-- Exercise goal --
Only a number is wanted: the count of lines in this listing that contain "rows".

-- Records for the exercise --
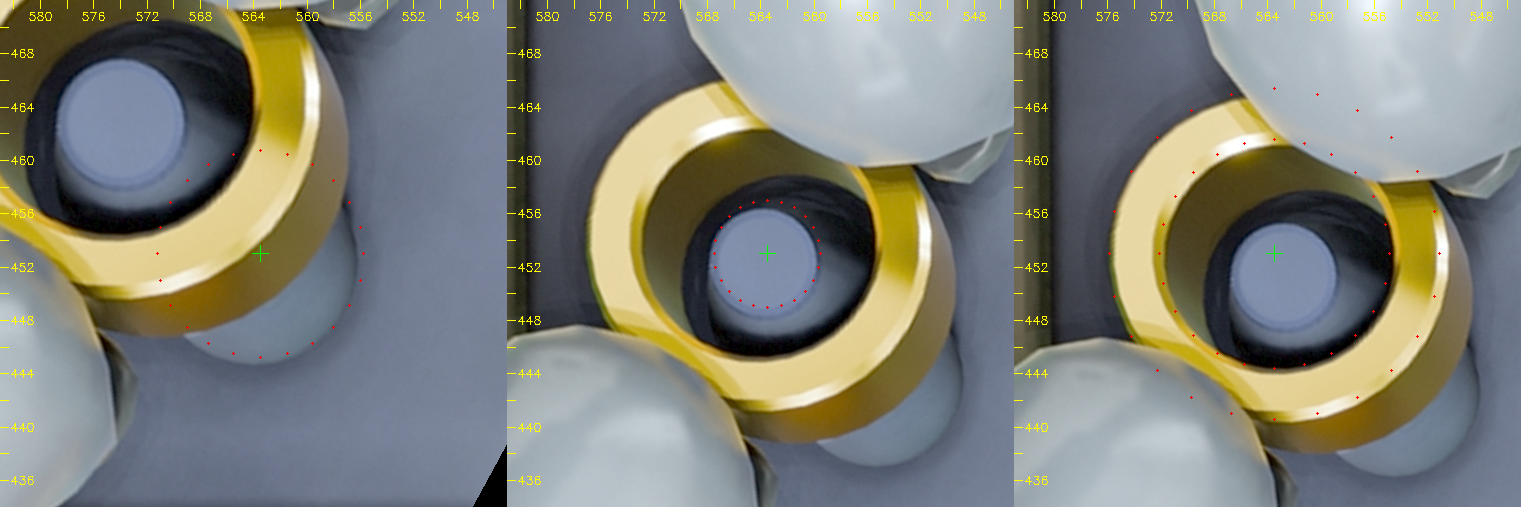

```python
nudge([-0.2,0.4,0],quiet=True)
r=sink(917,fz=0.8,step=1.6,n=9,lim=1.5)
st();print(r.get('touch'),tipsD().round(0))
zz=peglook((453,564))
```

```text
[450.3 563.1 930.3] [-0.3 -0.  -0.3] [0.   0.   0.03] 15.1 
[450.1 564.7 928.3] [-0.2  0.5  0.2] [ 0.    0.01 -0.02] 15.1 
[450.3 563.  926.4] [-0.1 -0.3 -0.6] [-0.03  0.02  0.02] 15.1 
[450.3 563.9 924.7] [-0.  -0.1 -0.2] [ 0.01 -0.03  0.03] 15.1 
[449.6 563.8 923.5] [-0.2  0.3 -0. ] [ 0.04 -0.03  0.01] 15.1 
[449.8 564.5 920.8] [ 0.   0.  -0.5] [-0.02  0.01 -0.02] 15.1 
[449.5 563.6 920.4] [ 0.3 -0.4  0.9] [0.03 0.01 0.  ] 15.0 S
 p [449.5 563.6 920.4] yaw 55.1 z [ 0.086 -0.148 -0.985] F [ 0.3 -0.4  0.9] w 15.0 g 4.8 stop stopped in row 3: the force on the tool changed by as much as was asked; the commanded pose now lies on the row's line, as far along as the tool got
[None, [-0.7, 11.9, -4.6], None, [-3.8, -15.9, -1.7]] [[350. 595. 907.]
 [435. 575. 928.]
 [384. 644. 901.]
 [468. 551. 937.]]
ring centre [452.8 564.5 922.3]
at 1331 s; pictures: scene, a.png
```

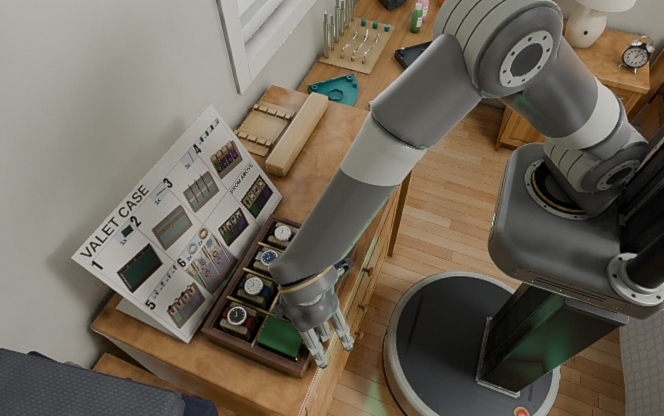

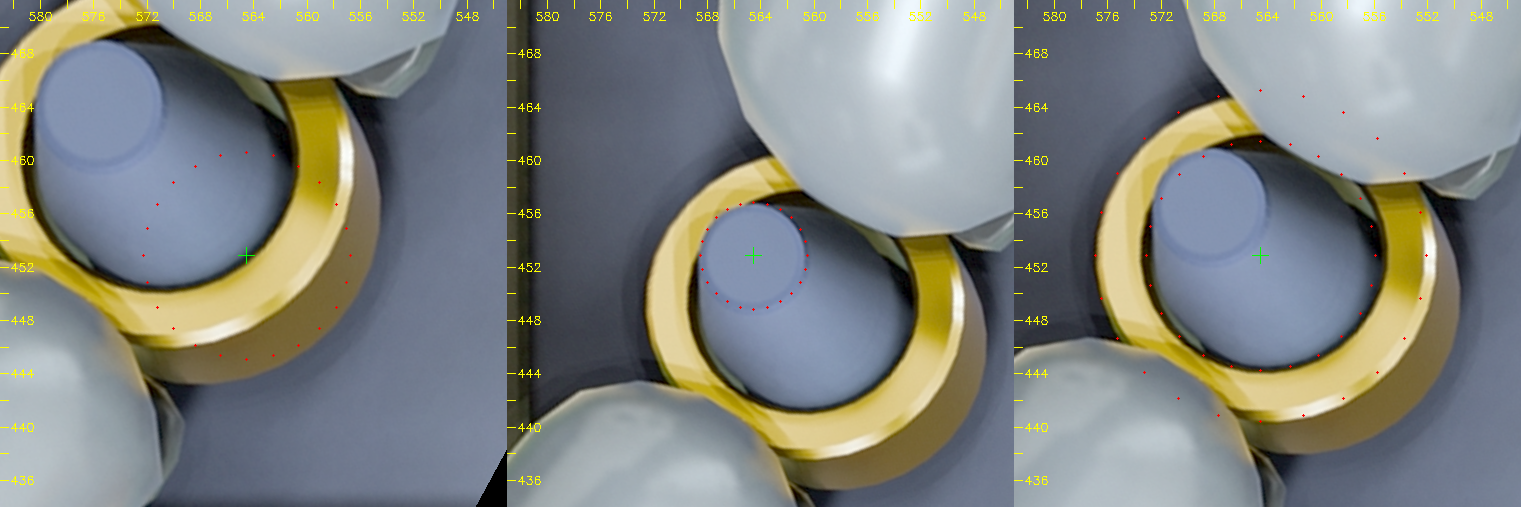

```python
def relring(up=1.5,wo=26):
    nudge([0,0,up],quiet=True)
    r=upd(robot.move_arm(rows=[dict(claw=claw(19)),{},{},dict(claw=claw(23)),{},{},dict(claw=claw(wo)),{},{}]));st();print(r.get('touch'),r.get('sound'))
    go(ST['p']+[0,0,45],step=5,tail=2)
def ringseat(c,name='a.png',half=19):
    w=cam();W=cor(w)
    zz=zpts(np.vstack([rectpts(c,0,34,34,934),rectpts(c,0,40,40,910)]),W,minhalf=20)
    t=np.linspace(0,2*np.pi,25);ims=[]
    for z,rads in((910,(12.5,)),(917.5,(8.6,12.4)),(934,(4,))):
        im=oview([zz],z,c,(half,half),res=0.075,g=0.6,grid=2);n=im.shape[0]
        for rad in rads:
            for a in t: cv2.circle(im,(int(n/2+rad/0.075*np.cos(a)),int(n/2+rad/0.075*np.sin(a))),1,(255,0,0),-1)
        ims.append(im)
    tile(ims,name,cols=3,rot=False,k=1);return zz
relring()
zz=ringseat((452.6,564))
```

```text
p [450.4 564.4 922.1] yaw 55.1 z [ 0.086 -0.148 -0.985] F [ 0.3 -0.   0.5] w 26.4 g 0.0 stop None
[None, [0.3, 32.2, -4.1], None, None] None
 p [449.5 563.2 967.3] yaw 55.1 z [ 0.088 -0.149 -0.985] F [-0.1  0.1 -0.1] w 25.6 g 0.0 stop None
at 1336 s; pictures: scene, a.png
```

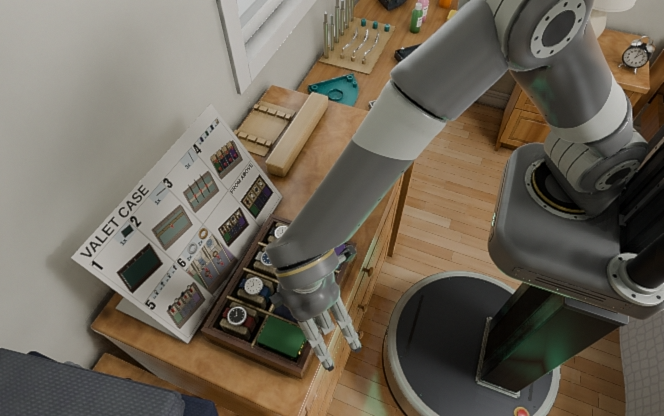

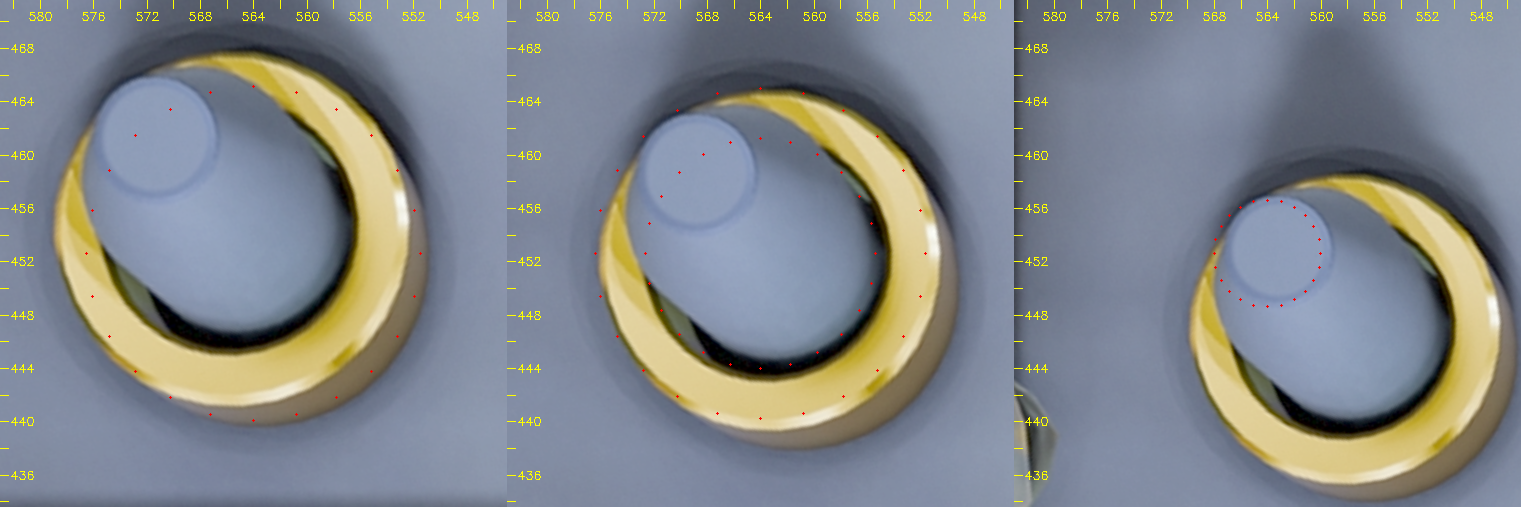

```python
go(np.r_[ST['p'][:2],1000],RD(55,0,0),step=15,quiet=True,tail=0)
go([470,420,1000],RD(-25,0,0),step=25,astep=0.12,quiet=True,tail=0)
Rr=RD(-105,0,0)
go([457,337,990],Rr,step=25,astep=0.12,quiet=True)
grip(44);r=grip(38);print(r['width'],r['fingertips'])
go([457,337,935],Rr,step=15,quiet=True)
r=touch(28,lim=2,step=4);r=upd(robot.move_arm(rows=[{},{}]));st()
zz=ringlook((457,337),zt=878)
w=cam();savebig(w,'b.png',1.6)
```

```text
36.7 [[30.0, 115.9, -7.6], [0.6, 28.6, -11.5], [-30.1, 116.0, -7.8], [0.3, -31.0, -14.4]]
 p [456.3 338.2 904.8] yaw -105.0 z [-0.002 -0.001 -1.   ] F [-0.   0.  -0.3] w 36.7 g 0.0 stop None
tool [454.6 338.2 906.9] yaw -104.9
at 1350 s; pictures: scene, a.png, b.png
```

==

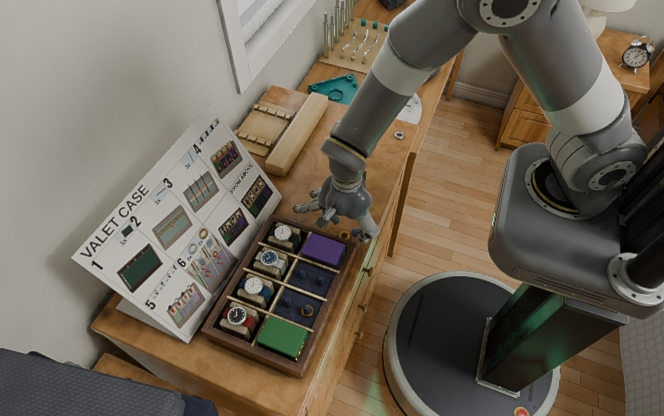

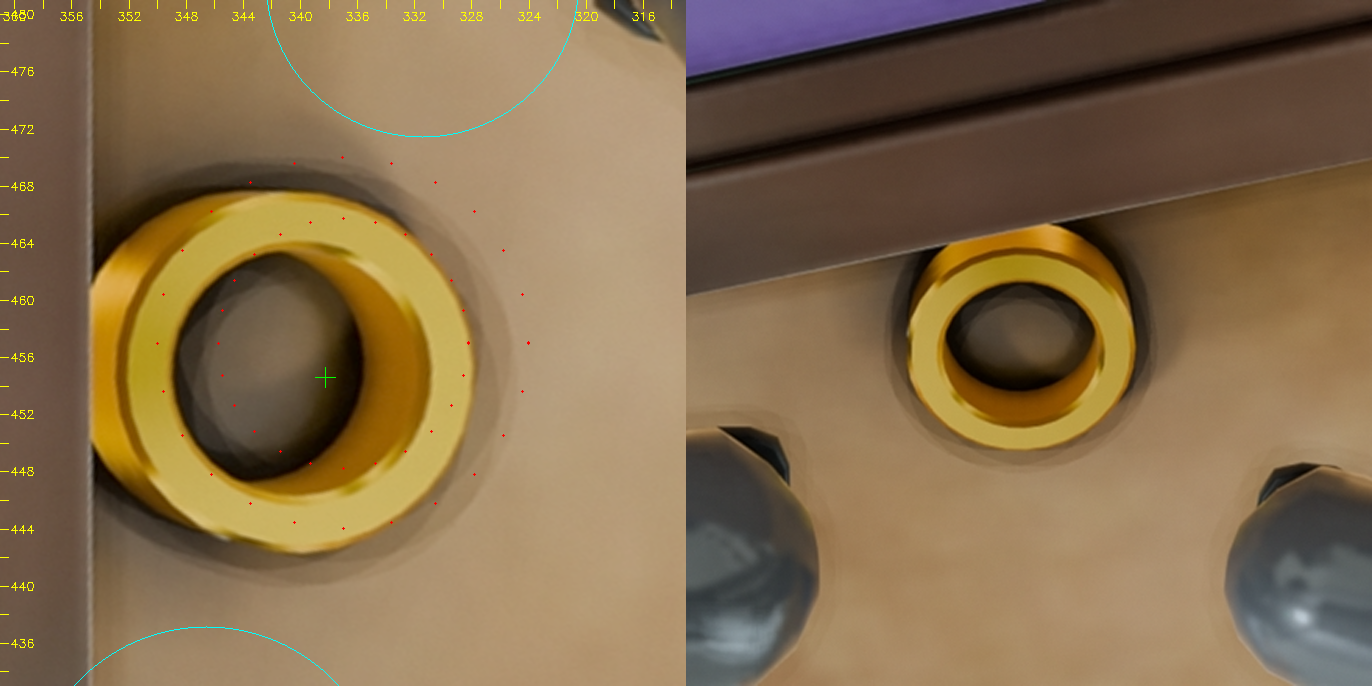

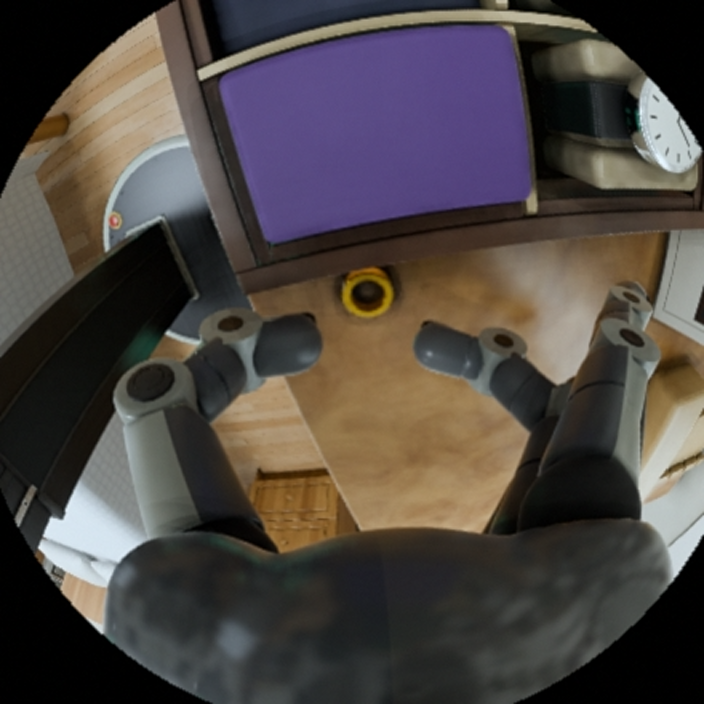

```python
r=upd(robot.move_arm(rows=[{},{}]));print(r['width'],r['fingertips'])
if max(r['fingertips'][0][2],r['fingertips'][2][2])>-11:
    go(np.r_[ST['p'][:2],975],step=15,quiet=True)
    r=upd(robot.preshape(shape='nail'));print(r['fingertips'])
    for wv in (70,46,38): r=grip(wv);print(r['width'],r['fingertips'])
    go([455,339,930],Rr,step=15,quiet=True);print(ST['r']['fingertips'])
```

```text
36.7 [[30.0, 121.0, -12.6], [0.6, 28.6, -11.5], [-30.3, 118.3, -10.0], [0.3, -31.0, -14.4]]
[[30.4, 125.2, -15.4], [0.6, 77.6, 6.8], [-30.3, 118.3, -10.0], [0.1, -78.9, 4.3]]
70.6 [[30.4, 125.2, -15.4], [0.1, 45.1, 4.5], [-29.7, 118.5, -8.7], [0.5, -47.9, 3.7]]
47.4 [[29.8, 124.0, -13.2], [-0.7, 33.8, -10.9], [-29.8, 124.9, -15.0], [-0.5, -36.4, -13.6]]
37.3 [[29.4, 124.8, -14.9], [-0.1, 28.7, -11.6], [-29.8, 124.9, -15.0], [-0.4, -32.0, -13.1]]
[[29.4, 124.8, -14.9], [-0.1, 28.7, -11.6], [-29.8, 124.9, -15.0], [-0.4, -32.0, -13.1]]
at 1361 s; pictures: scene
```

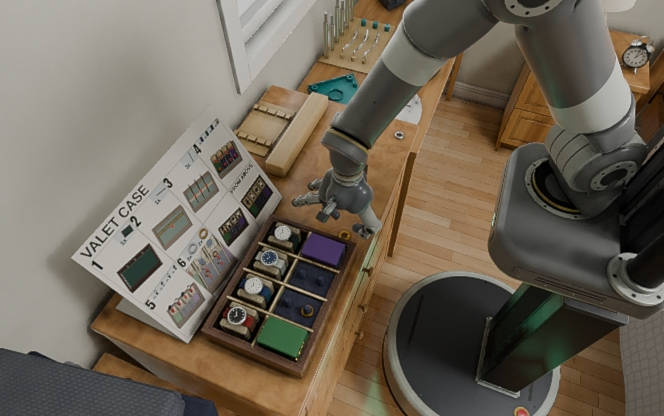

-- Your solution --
3